Kruchy rozejm w Syrii. Starcia koło Damaszku
Mimo trwającego od północy z czwartku na piątek rozejmu w Syrii, w pobliżu stolicy kraju Damaszku wybuchły w piątek starcia między grupami rebeliantów a siłami reżimu prezydenta Baszara el-Asada - poinformowało Syryjskie Obserwatorium Praw Człowieka.
W komunikacie zaznaczono, że zawieszenie broni jest zasadniczo przestrzegane.
Obserwatorium podkreśla, że na razie nie da się stwierdzić, która ze stron rozpoczęła walki; wiadomo, że syryjskie siły ostrzelały ze śmigłowców kontrolowany przez rebeliantów rejon leżący na północny zachód od Damaszku.
W nocy z czwartku na piątek, po niecałych dwóch godzinach od wejścia w życie rozejmu, obserwatorzy w Syrii informowali o nowych starciach armii rządowej z rebeliantami w prowincjach Hama i Idlib oraz o incydentach w kilku innych rejonach.
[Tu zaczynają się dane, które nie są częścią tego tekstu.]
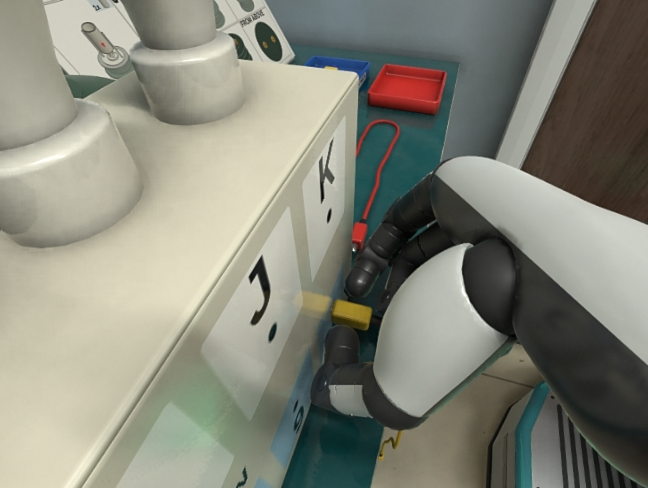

Według Obserwatorium rozejm w prowincji Hama złamali rebelianci, natomiast rzecznik rebelianckiego ugrupowania Dżaisz al-Nasr zarzucił pogwałcenie rozejmu wojskom rządowym, które - jak mówił - ostrzelały wioski w prowincji Idlib.
Porozumienie rozejmowe, wynegocjowane dzięki mediacji Rosji, Turcji i Iranu, podpisało wiele, ale nie wszystkie ugrupowania rebeliantów. Rzecznik tzw. Wolnej Armii Syryjskiej (WAS), luźnego sojuszu różnych ugrupowań walczących z siłami Asada, zapewnił, że będzie ona przestrzegać rozejmu.
Wojna domowa w Syrii rozpoczęła się w 2011 roku, kiedy pokojowe demonstracje antyrządowe przekształciły się w krwawe starcia z wojskiem i policją. W wyniku trwającego już blisko sześć lat konfliktu zbrojnego, śmierć poniosło ponad 310 tys. ludzi, a 11 mln Syryjczyków, czyli połowa ludności, zostało zmuszonych do opuszczenia swoich domów.